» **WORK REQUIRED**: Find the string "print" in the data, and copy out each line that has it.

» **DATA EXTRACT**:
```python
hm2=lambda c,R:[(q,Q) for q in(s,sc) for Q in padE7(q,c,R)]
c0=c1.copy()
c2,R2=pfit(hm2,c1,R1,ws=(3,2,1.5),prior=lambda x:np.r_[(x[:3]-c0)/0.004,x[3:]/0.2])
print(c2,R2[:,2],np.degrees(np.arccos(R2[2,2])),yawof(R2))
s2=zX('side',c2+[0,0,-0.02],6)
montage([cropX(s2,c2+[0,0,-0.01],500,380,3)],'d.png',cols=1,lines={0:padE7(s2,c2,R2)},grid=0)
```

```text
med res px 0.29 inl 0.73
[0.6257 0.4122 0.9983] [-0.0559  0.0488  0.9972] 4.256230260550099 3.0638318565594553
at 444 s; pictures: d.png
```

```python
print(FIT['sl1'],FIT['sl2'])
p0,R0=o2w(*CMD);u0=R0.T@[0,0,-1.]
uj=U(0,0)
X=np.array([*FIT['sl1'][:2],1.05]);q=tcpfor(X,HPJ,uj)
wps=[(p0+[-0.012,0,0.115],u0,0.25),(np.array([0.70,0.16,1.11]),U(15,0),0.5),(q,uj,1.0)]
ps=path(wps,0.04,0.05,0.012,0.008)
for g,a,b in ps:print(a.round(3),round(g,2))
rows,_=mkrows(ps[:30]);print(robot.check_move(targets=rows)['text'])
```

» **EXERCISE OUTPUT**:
print(c2,R2[:,2],np.degrees(np.arccos(R2[2,2])),yawof(R2))
print(FIT['sl1'],FIT['sl2'])
for g,a,b in ps:print(a.round(3),round(g,2))
rows,_=mkrows(ps[:30]);print(robot.check_move(targets=rows)['text'])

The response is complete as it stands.